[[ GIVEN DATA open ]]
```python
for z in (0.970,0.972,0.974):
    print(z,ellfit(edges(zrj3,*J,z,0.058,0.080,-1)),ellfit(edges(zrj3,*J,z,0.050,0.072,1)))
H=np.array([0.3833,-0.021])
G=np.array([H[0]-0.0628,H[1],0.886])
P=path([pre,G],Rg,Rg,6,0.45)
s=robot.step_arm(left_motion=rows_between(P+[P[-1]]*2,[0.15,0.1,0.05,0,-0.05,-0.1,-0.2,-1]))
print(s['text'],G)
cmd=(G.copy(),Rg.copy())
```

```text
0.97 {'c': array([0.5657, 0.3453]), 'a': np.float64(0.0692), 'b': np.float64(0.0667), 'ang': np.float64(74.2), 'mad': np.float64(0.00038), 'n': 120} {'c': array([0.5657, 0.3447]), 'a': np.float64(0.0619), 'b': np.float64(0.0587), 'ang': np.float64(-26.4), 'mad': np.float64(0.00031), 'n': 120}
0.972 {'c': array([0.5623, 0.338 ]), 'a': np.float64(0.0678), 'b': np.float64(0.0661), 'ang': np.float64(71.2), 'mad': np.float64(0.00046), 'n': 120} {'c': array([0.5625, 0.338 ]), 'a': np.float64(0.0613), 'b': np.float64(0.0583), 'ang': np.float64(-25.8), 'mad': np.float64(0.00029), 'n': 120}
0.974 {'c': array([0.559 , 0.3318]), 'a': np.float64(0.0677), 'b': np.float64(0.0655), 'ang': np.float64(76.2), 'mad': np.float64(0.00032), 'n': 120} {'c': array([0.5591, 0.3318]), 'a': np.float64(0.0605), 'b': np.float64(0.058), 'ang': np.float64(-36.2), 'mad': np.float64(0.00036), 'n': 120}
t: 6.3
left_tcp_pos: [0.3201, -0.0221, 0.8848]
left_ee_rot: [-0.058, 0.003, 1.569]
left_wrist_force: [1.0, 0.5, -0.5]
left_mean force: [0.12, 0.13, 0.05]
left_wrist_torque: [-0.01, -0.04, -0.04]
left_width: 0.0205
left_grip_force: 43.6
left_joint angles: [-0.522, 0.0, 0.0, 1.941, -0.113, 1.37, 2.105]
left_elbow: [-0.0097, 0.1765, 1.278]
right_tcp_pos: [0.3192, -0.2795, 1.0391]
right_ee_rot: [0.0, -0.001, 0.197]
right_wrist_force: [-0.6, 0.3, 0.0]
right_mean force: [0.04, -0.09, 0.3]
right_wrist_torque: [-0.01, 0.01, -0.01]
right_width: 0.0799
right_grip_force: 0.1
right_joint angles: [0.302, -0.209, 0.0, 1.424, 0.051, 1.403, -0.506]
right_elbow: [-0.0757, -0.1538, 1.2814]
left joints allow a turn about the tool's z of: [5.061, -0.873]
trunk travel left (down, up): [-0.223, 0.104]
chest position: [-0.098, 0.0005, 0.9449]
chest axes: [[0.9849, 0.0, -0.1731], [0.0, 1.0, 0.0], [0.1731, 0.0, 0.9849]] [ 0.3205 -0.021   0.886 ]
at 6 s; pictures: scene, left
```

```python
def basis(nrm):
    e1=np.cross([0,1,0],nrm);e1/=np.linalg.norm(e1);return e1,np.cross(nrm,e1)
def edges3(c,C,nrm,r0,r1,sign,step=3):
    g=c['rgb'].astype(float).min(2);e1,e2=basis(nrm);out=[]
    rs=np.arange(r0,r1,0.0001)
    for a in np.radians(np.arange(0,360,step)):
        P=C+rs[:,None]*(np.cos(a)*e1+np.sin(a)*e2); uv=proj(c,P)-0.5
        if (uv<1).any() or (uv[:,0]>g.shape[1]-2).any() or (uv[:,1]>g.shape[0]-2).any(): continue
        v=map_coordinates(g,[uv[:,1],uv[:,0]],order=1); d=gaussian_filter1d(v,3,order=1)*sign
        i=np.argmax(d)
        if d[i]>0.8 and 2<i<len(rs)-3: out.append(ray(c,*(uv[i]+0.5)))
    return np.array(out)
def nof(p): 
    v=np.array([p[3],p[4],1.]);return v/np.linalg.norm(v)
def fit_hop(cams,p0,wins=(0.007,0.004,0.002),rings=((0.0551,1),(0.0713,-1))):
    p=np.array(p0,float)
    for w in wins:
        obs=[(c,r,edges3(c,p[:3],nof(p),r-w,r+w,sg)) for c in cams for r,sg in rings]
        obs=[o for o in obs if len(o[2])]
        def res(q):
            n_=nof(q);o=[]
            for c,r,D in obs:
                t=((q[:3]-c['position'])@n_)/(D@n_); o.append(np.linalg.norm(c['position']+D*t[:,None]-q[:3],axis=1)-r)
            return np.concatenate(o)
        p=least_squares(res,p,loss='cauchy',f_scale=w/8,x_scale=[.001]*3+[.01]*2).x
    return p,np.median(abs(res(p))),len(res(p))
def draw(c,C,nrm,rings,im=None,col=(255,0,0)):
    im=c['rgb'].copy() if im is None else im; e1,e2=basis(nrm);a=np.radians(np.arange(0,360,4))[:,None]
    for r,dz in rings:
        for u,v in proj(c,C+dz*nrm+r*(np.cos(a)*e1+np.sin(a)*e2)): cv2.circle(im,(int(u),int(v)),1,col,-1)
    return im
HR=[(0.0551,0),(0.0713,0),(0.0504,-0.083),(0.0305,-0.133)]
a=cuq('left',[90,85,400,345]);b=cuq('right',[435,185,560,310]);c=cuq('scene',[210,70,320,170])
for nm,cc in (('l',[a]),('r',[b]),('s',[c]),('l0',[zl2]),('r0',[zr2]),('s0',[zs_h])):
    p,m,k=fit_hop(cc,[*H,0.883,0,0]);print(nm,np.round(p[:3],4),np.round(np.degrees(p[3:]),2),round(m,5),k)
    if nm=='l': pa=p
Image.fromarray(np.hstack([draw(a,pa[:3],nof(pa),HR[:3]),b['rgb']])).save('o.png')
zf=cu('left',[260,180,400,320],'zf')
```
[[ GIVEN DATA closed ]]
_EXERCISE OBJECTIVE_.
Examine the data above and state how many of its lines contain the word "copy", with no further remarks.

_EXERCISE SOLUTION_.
2